Global Scientists, Woods Hole Bound: 23 Named MBL Whitman Fellows
Twenty-three scientists from around the world will converge at the Marine Biological Laboratory (MBL) as the 2026 cohort of Whitman Fellows. Selected for their outstanding work, these investigators range from early-career to veteran scientists. Each will carry out independent projects while tapping into the MBL’s one-of-a-kind research environment and culture of collaboration.
Whitman Fellows are supported for up to ten weeks to pursue independent research across a range of interconnected disciplines.
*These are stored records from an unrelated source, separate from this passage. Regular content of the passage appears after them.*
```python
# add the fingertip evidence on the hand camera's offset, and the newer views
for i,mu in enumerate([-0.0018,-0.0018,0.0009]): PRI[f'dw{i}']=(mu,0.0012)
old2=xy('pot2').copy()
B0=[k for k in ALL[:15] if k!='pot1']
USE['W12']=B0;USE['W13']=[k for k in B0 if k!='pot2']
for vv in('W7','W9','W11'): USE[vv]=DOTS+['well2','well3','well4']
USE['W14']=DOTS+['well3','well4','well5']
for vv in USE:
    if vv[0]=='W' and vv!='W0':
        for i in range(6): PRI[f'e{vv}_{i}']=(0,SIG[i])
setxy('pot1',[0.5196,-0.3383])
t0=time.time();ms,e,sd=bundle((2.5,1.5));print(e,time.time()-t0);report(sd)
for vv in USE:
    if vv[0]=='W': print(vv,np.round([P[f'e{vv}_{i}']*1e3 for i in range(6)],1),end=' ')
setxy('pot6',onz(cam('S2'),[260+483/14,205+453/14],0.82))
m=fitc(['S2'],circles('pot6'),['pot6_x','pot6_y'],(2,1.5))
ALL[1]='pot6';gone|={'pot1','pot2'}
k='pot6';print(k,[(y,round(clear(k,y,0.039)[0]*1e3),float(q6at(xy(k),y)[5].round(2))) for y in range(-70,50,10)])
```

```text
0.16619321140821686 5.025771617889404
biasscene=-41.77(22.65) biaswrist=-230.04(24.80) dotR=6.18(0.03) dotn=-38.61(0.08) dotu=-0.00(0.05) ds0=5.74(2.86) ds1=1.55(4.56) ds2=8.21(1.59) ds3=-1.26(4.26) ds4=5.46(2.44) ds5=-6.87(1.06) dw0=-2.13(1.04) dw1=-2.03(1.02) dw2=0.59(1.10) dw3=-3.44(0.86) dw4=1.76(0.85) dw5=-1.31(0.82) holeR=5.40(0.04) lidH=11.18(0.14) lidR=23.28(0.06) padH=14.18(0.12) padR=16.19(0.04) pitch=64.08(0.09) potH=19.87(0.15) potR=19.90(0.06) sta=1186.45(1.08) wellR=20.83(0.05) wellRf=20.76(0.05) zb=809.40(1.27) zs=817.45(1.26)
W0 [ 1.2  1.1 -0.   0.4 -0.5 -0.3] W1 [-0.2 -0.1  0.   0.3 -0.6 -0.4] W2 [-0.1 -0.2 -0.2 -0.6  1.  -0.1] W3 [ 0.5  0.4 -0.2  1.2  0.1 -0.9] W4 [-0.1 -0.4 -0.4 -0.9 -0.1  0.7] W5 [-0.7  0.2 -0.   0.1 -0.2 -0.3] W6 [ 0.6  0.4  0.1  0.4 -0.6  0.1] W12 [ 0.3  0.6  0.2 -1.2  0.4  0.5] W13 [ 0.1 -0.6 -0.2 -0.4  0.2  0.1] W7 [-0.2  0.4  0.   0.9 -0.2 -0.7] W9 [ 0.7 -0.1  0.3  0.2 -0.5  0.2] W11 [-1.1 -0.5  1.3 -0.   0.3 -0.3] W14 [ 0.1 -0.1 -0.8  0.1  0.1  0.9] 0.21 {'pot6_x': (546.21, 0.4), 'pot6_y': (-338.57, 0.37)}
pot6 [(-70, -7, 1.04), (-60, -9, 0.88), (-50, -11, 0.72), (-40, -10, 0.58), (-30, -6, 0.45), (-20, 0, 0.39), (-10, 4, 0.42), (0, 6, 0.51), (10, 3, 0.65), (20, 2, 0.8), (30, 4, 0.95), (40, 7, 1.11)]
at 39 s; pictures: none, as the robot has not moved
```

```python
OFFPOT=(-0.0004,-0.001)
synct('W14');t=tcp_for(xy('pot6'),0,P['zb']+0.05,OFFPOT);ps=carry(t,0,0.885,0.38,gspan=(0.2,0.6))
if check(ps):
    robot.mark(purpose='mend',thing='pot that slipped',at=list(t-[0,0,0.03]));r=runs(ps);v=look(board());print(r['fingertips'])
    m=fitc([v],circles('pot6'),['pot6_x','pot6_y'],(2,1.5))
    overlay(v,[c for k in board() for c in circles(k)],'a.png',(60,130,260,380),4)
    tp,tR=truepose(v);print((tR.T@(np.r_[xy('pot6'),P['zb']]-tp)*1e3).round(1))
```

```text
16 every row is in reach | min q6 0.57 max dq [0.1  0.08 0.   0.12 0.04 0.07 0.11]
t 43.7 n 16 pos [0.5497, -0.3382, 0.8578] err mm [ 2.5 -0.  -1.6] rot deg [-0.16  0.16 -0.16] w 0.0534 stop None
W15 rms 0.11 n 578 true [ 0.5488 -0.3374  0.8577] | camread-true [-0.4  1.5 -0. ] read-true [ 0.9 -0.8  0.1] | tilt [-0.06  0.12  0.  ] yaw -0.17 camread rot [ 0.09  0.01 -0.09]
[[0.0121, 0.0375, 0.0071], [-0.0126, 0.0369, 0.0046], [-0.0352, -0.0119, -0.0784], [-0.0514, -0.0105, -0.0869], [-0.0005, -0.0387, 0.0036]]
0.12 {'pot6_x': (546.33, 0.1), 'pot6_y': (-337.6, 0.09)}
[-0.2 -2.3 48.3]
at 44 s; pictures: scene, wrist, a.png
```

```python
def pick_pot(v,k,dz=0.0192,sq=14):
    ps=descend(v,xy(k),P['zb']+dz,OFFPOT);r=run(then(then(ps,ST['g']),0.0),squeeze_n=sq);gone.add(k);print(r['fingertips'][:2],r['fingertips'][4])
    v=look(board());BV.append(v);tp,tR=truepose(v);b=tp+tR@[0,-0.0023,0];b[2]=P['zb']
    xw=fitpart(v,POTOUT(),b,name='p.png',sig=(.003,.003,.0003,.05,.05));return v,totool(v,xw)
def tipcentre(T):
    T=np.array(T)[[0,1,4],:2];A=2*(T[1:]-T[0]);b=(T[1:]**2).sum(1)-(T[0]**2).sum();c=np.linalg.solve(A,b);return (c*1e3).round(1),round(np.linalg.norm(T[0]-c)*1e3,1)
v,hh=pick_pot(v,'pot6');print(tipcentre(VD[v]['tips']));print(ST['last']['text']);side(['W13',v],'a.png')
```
Their work spans evolutionary, genetic, and genomic approaches to study regeneration, developmental biology, and neuroscience, incorporating imaging and computational methods to understand cellular function. Fellows use a diverse group of emerging research organisms, explore microbial communities, and study coastal ecosystems.
At the MBL, Whitman Fellows join a uniquely collaborative scientific environment, with access to cutting-edge instrumentation, advanced imaging technologies, genome sequencing, and a rich diversity of marine and freshwater organisms. Surrounded by a global community from students to principal investigators, the Fellows engage in an ongoing exchange of ideas where creativity is fostered and where discovery is both individual and shared.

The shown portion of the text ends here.